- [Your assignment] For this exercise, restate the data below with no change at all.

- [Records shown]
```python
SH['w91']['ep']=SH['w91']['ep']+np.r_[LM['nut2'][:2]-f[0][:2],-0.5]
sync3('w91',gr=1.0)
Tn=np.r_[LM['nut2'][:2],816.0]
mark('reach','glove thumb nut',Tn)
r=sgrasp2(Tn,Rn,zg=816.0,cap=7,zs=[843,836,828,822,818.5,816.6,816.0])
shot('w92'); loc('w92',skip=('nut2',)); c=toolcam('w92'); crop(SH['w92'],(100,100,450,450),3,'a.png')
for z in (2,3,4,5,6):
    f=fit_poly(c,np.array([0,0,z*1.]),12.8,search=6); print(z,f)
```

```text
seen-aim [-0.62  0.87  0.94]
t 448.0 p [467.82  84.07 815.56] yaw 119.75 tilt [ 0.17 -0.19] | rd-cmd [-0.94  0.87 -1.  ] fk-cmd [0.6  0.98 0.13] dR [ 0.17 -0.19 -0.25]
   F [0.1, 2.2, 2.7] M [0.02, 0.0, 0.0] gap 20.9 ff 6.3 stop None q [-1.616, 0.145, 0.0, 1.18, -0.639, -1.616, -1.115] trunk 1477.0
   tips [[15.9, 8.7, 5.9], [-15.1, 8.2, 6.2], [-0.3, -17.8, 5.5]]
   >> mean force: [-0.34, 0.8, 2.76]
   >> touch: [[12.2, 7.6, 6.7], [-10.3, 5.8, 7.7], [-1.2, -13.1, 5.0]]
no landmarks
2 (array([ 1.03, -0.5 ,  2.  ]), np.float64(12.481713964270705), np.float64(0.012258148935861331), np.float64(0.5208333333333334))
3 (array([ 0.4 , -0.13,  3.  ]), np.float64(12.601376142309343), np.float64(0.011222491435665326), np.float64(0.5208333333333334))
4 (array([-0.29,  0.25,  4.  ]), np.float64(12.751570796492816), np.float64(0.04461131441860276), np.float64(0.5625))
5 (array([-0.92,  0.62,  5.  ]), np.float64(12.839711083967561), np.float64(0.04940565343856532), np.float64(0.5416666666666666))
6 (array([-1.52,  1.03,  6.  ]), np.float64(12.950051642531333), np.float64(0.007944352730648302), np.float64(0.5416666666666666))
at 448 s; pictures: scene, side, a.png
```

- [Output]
```python
SH['w91']['ep']=SH['w91']['ep']+np.r_[LM['nut2'][:2]-f[0][:2],-0.5]
sync3('w91',gr=1.0)
Tn=np.r_[LM['nut2'][:2],816.0]
mark('reach','glove thumb nut',Tn)
r=sgrasp2(Tn,Rn,zg=816.0,cap=7,zs=[843,836,828,822,818.5,816.6,816.0])
shot('w92'); loc('w92',skip=('nut2',)); c=toolcam('w92'); crop(SH['w92'],(100,100,450,450),3,'a.png')
for z in (2,3,4,5,6):
    f=fit_poly(c,np.array([0,0,z*1.]),12.8,search=6); print(z,f)
```

```text
seen-aim [-0.62  0.87  0.94]
t 448.0 p [467.82  84.07 815.56] yaw 119.75 tilt [ 0.17 -0.19] | rd-cmd [-0.94  0.87 -1.  ] fk-cmd [0.6  0.98 0.13] dR [ 0.17 -0.19 -0.25]
   F [0.1, 2.2, 2.7] M [0.02, 0.0, 0.0] gap 20.9 ff 6.3 stop None q [-1.616, 0.145, 0.0, 1.18, -0.639, -1.616, -1.115] trunk 1477.0
   tips [[15.9, 8.7, 5.9], [-15.1, 8.2, 6.2], [-0.3, -17.8, 5.5]]
   >> mean force: [-0.34, 0.8, 2.76]
   >> touch: [[12.2, 7.6, 6.7], [-10.3, 5.8, 7.7], [-1.2, -13.1, 5.0]]
no landmarks
2 (array([ 1.03, -0.5 ,  2.  ]), np.float64(12.481713964270705), np.float64(0.012258148935861331), np.float64(0.5208333333333334))
3 (array([ 0.4 , -0.13,  3.  ]), np.float64(12.601376142309343), np.float64(0.011222491435665326), np.float64(0.5208333333333334))
4 (array([-0.29,  0.25,  4.  ]), np.float64(12.751570796492816), np.float64(0.04461131441860276), np.float64(0.5625))
5 (array([-0.92,  0.62,  5.  ]), np.float64(12.839711083967561), np.float64(0.04940565343856532), np.float64(0.5416666666666666))
6 (array([-1.52,  1.03,  6.  ]), np.float64(12.950051642531333), np.float64(0.007944352730648302), np.float64(0.5416666666666666))
at 448 s; pictures: scene, side, a.png
```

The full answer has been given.